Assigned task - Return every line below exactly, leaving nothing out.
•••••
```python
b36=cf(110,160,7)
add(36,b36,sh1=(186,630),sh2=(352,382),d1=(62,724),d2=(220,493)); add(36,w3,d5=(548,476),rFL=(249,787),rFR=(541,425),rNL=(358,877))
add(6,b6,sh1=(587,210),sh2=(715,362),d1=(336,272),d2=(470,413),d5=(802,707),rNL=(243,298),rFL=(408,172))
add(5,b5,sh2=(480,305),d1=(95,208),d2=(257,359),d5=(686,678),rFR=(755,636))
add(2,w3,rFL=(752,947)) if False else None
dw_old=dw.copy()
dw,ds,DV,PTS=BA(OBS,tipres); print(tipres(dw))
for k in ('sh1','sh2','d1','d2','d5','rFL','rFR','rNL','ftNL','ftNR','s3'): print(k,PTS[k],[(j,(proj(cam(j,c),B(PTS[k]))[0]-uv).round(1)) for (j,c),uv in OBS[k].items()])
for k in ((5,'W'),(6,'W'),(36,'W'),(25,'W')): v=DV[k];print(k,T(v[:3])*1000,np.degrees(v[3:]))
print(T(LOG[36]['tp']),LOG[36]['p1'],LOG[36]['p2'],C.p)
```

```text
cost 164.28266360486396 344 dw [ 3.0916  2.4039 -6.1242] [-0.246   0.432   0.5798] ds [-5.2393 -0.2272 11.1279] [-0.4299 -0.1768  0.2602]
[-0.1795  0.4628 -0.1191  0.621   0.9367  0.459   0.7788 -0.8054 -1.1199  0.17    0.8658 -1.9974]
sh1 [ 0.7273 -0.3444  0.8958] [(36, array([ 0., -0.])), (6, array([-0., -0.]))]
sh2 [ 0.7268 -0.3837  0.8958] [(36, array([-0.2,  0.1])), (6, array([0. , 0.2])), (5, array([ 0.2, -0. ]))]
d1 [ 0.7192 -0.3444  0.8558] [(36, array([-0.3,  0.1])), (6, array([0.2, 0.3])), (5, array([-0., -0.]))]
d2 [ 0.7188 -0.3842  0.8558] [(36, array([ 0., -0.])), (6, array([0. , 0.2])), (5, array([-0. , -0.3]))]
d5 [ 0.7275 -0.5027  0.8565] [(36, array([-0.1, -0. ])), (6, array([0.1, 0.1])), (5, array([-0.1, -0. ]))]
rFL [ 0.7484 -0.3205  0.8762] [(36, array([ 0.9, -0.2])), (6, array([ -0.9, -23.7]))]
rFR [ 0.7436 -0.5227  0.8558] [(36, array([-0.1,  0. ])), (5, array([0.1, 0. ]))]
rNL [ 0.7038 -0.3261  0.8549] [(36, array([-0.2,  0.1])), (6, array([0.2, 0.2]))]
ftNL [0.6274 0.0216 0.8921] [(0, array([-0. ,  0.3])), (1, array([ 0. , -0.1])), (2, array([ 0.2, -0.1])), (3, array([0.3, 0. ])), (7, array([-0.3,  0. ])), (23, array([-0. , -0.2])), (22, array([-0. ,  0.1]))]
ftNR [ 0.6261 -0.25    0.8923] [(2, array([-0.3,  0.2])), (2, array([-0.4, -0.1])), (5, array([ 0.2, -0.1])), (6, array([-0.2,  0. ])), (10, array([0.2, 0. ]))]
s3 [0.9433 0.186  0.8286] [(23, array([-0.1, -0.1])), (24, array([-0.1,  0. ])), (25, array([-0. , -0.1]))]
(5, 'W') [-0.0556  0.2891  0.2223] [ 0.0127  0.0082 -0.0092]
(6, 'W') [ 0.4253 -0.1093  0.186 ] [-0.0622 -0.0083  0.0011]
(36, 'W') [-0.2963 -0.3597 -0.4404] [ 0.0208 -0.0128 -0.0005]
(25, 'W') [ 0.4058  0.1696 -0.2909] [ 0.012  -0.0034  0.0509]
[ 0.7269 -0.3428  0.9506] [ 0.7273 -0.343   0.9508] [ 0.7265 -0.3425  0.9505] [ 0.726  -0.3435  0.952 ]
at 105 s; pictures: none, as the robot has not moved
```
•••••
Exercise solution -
```python
b36=cf(110,160,7)
add(36,b36,sh1=(186,630),sh2=(352,382),d1=(62,724),d2=(220,493)); add(36,w3,d5=(548,476),rFL=(249,787),rFR=(541,425),rNL=(358,877))
add(6,b6,sh1=(587,210),sh2=(715,362),d1=(336,272),d2=(470,413),d5=(802,707),rNL=(243,298),rFL=(408,172))
add(5,b5,sh2=(480,305),d1=(95,208),d2=(257,359),d5=(686,678),rFR=(755,636))
add(2,w3,rFL=(752,947)) if False else None
dw_old=dw.copy()
dw,ds,DV,PTS=BA(OBS,tipres); print(tipres(dw))
for k in ('sh1','sh2','d1','d2','d5','rFL','rFR','rNL','ftNL','ftNR','s3'): print(k,PTS[k],[(j,(proj(cam(j,c),B(PTS[k]))[0]-uv).round(1)) for (j,c),uv in OBS[k].items()])
for k in ((5,'W'),(6,'W'),(36,'W'),(25,'W')): v=DV[k];print(k,T(v[:3])*1000,np.degrees(v[3:]))
print(T(LOG[36]['tp']),LOG[36]['p1'],LOG[36]['p2'],C.p)
```

```text
cost 164.28266360486396 344 dw [ 3.0916  2.4039 -6.1242] [-0.246   0.432   0.5798] ds [-5.2393 -0.2272 11.1279] [-0.4299 -0.1768  0.2602]
[-0.1795  0.4628 -0.1191  0.621   0.9367  0.459   0.7788 -0.8054 -1.1199  0.17    0.8658 -1.9974]
sh1 [ 0.7273 -0.3444  0.8958] [(36, array([ 0., -0.])), (6, array([-0., -0.]))]
sh2 [ 0.7268 -0.3837  0.8958] [(36, array([-0.2,  0.1])), (6, array([0. , 0.2])), (5, array([ 0.2, -0. ]))]
d1 [ 0.7192 -0.3444  0.8558] [(36, array([-0.3,  0.1])), (6, array([0.2, 0.3])), (5, array([-0., -0.]))]
d2 [ 0.7188 -0.3842  0.8558] [(36, array([ 0., -0.])), (6, array([0. , 0.2])), (5, array([-0. , -0.3]))]
d5 [ 0.7275 -0.5027  0.8565] [(36, array([-0.1, -0. ])), (6, array([0.1, 0.1])), (5, array([-0.1, -0. ]))]
rFL [ 0.7484 -0.3205  0.8762] [(36, array([ 0.9, -0.2])), (6, array([ -0.9, -23.7]))]
rFR [ 0.7436 -0.5227  0.8558] [(36, array([-0.1,  0. ])), (5, array([0.1, 0. ]))]
rNL [ 0.7038 -0.3261  0.8549] [(36, array([-0.2,  0.1])), (6, array([0.2, 0.2]))]
ftNL [0.6274 0.0216 0.8921] [(0, array([-0. ,  0.3])), (1, array([ 0. , -0.1])), (2, array([ 0.2, -0.1])), (3, array([0.3, 0. ])), (7, array([-0.3,  0. ])), (23, array([-0. , -0.2])), (22, array([-0. ,  0.1]))]
ftNR [ 0.6261 -0.25    0.8923] [(2, array([-0.3,  0.2])), (2, array([-0.4, -0.1])), (5, array([ 0.2, -0.1])), (6, array([-0.2,  0. ])), (10, array([0.2, 0. ]))]
s3 [0.9433 0.186  0.8286] [(23, array([-0.1, -0.1])), (24, array([-0.1,  0. ])), (25, array([-0. , -0.1]))]
(5, 'W') [-0.0556  0.2891  0.2223] [ 0.0127  0.0082 -0.0092]
(6, 'W') [ 0.4253 -0.1093  0.186 ] [-0.0622 -0.0083  0.0011]
(36, 'W') [-0.2963 -0.3597 -0.4404] [ 0.0208 -0.0128 -0.0005]
(25, 'W') [ 0.4058  0.1696 -0.2909] [ 0.012  -0.0034  0.0509]
[ 0.7269 -0.3428  0.9506] [ 0.7273 -0.343   0.9508] [ 0.7265 -0.3425  0.9505] [ 0.726  -0.3435  0.952 ]
at 105 s; pictures: none, as the robot has not moved
```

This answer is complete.